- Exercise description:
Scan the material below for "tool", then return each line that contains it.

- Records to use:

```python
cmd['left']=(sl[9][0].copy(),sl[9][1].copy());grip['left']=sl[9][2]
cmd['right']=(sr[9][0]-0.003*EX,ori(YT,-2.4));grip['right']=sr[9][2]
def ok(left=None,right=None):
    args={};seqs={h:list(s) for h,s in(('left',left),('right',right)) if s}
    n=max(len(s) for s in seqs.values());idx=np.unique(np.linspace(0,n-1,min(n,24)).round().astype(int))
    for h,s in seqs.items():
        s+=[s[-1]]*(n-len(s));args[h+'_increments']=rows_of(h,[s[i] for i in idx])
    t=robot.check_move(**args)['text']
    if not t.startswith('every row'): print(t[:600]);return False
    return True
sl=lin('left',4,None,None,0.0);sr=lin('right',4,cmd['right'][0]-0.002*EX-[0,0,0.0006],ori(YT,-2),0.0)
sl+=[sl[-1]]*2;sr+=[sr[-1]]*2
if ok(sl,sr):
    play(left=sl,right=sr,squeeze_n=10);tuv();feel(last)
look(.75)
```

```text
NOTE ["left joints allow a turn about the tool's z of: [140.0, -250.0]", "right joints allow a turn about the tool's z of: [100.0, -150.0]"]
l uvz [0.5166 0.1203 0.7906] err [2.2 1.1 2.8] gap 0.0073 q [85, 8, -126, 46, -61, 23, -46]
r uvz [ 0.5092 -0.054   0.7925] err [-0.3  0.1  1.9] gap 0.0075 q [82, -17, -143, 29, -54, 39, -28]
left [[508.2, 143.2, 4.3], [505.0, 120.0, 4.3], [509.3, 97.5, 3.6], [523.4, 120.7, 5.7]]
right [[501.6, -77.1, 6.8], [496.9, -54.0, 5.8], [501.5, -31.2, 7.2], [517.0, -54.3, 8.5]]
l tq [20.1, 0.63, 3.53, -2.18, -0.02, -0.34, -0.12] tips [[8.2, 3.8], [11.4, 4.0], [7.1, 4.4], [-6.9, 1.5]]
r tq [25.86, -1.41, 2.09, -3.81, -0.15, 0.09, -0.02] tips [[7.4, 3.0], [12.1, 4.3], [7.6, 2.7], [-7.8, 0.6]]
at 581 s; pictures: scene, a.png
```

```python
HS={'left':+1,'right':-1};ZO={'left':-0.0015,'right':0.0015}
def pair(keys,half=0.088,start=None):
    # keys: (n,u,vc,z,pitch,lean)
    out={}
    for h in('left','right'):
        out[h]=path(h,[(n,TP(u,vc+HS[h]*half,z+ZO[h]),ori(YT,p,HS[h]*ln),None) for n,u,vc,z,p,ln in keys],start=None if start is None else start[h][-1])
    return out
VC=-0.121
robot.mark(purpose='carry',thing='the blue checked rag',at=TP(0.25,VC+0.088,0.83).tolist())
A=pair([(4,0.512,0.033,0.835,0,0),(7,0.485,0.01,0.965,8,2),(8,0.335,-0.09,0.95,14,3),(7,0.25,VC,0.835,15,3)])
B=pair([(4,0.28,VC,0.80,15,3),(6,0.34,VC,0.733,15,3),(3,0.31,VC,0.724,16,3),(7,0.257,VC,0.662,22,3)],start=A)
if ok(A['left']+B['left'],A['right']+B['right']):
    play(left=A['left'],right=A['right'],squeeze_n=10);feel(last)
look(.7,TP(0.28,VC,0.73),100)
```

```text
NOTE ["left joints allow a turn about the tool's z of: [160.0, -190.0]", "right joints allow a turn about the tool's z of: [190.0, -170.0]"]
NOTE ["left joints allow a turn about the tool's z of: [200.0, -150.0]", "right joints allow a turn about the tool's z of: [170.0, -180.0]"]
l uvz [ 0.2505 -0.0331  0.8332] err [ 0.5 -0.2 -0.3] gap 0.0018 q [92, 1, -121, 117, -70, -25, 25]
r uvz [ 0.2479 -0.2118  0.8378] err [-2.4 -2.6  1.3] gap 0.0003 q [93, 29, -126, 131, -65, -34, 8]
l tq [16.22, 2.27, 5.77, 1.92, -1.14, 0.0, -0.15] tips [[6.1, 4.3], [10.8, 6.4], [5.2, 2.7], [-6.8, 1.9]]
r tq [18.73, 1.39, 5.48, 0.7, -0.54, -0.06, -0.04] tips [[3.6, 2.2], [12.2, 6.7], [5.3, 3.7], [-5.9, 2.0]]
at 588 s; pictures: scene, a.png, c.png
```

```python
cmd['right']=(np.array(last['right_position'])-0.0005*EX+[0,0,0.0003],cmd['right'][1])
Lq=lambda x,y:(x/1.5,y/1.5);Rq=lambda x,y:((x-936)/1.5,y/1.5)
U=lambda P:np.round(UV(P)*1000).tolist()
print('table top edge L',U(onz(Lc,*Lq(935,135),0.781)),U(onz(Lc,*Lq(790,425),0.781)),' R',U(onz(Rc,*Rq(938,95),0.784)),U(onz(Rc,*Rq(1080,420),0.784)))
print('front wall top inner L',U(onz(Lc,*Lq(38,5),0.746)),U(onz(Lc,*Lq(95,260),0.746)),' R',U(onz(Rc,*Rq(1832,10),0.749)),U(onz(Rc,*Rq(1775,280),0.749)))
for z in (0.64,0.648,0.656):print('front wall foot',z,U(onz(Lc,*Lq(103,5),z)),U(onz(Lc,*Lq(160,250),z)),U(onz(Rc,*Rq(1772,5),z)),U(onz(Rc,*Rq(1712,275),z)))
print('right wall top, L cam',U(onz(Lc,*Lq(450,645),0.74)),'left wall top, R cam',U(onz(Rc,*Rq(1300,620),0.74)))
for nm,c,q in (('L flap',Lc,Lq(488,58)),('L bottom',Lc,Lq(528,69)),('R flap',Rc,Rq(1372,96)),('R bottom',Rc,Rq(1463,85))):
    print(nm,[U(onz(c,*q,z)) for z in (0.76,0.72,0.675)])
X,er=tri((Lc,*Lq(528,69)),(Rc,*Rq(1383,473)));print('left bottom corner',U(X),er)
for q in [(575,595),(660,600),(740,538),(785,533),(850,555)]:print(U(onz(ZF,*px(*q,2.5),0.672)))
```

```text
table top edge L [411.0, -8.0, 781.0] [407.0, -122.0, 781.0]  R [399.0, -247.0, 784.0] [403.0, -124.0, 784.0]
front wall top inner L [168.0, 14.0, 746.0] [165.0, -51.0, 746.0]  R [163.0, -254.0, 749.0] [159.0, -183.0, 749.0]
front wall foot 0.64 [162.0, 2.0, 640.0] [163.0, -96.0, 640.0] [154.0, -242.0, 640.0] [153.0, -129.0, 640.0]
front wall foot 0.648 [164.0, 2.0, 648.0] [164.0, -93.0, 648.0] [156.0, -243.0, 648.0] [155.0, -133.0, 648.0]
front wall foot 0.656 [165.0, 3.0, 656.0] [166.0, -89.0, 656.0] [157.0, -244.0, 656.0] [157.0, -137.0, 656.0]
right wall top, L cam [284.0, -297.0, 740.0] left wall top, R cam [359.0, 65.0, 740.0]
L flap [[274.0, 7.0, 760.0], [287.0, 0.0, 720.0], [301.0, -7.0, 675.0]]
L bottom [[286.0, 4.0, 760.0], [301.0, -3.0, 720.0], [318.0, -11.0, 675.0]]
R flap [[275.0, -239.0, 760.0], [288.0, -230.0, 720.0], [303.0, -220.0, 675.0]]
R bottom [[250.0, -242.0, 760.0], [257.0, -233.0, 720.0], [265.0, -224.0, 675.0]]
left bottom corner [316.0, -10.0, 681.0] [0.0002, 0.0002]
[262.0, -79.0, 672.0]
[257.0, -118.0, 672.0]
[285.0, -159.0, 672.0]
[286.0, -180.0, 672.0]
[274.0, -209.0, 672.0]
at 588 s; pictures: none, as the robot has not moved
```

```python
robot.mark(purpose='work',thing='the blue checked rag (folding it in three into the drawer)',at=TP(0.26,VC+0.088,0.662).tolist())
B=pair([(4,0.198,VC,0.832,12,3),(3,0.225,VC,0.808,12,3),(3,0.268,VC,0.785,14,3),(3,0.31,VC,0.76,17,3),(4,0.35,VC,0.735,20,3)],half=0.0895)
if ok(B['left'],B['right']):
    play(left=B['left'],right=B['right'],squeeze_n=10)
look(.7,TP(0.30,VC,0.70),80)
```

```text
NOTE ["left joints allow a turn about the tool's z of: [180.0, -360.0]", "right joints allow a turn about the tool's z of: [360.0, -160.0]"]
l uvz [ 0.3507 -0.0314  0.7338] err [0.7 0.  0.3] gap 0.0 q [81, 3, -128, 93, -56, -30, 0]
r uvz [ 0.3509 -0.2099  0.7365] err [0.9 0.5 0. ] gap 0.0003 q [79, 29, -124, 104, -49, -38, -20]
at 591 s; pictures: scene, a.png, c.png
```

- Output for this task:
NOTE ["left joints allow a turn about the tool's z of: [140.0, -250.0]", "right joints allow a turn about the tool's z of: [100.0, -150.0]"]
NOTE ["left joints allow a turn about the tool's z of: [160.0, -190.0]", "right joints allow a turn about the tool's z of: [190.0, -170.0]"]
NOTE ["left joints allow a turn about the tool's z of: [200.0, -150.0]", "right joints allow a turn about the tool's z of: [170.0, -180.0]"]
NOTE ["left joints allow a turn about the tool's z of: [180.0, -360.0]", "right joints allow a turn about the tool's z of: [360.0, -160.0]"]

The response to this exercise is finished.